Ghana ratified the TFA on January 4, 2017, with Mozambique following up on January 6, making a total of 11 African countries that have ratified the agreement out of a total 106 countries being members of the WTO who have ratified the agreement. Only four countries are now needed to ratify to make the agreement come into force.



Butterly said many countries are now focusing on implementing deep trade facilitation reforms, with the single window becoming a game changer.



“Ghana is also forecast to move up from current global position of 171 to 121 out of 189 countries and Sub-saharan Africa rank of 36 to 16 out of 47 countries in ‘World Bank Trading Across Borders’ (ease of doing business) survey by 2020.”



 



Implications of ignoring WTO trade facilitation



Nigeria started the Single Window reform since 2013, but the project is being hampered by absence of political will, according to competent sources. The World Bank report has Nigeria on the 182 position out of 189, with Ghana which started much later taking a better position.



The WTO Agreement Article 10.4 discusses the Single Window, while Article 4.1 states that members shall endeavour to establish or maintain single window- single entry point where all trade information can be accessed by government agencies and the private sector.



“By 2020, about 100 economies and some regions would have implemented the Single Window reform, enjoying the benefits of pre-clearance formalities down from four days to 0.5 days and Customs clearance from 18 to nine days. The Single Window reduces export time from 22 to 11 days. But most importantly, Single Window is about people more than technology,” Butterly said.



As at today, there are four countries remaining to ratify to make up the number of countries required.



A Single Window expert, Valentina Mintah said there is a possibility that the attainment of the 110 countries needed to ratify for the agreement to come into force will be achieved in the next one or two weeks.



Noting that at present, there are no deadlines for this process to complete, she however added that it is possible that WTO members could put pressure on countries that take their time.



“Also, WTO Members that have not ratified may find it more difficult to attract trade related Technical Assistance and Capacity Building support from donors. Further, WTO Members that have not ratified may find it more difficult to attract investment as they will be seen to be less serious about trade facilitation reform. For these reasons alone, it is clear that Nigeria should ratify the Agreement as soon as possible, as not to do so would be against the country’s own best interest.

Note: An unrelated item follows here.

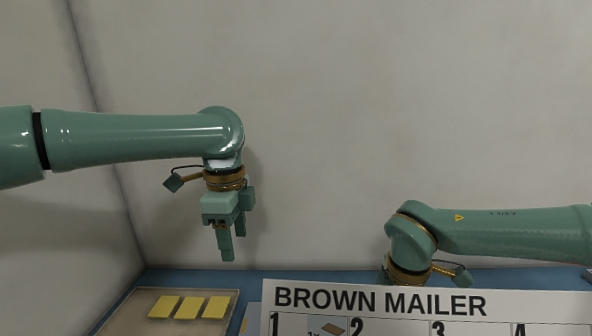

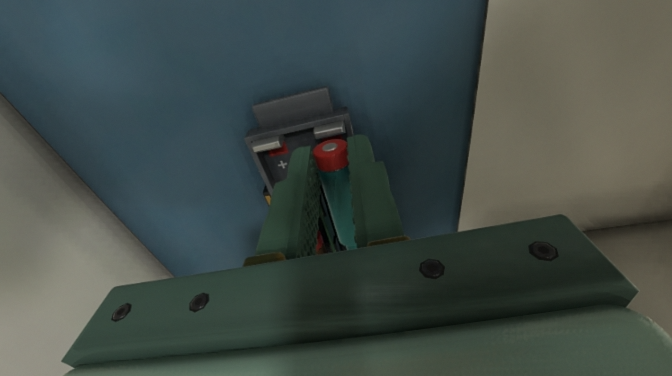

“On a broader level, trade facilitation is probably one of the most effective trade and economic development instruments available to a country and not engaging in this activity would clearly hinder the longer term economic development of the country,” she stated.

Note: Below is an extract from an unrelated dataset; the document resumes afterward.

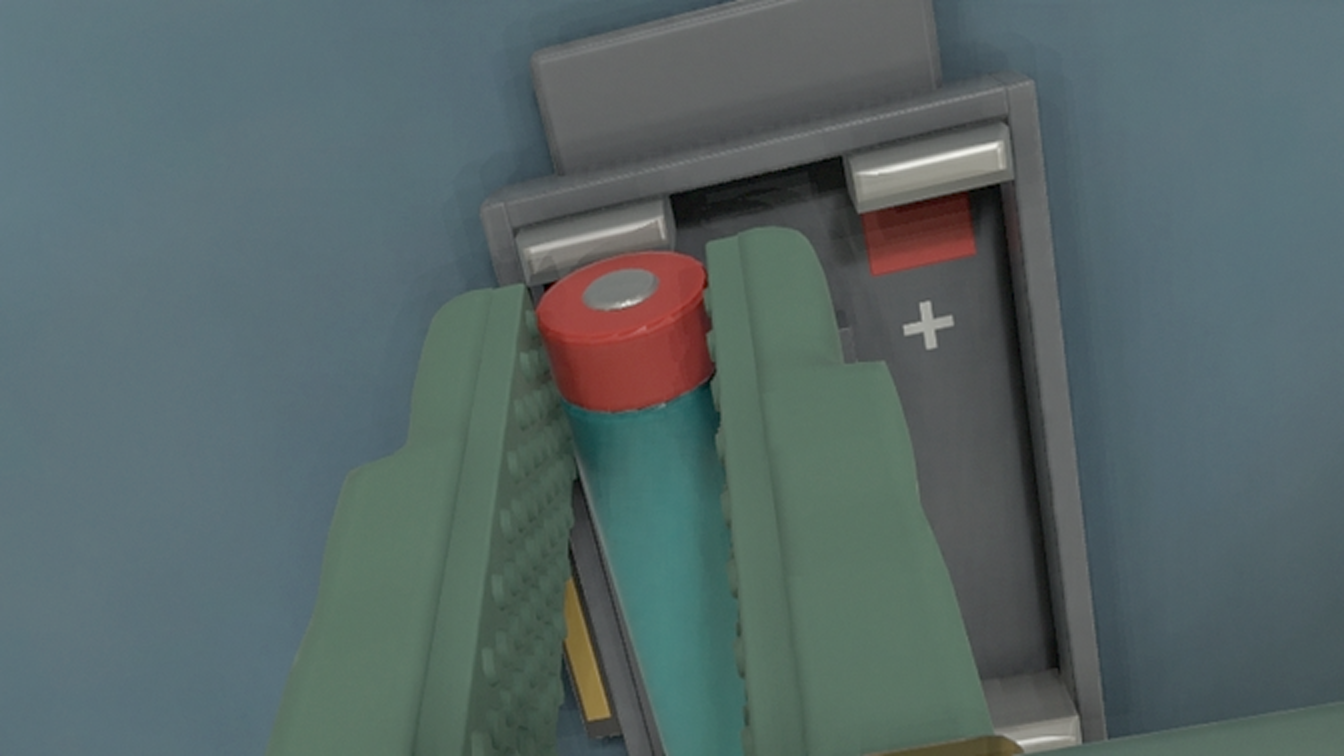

Once the TFA enters into force, a series of institutional arrangements will take effect. For example, the Preparatory Committee on Trade Facilitation, which has been shepherding the process of preparing for the deal to come into force, will be replaced with a Committee on Trade Facilitation (TF) which will meet at least annually.



This new WTO Committee on TF will aim to provide a forum for information sharing, along with collaborating with the relevant international bodies that could help support the TFA. It will also hold a review on the TFA’s “operation and implementation” four years after it takes effect, with subsequent reviews held regularly. Nigeria is only preparing to miss out in action in all of these processes.



However, Mintah said individual WTO members that have not already ratified the Agreement, may and will continue to do so after it enters into force.



“Similarly, developing and least developed countries (LDCs) will continue to notify the WTO of their Category A, B and C list of commitments under the Agreement. Once the agreement enters into force and the WTO Committee on TF meetings start we will know more about what member’s expectations are regarding the operation of the Agreement,” she said.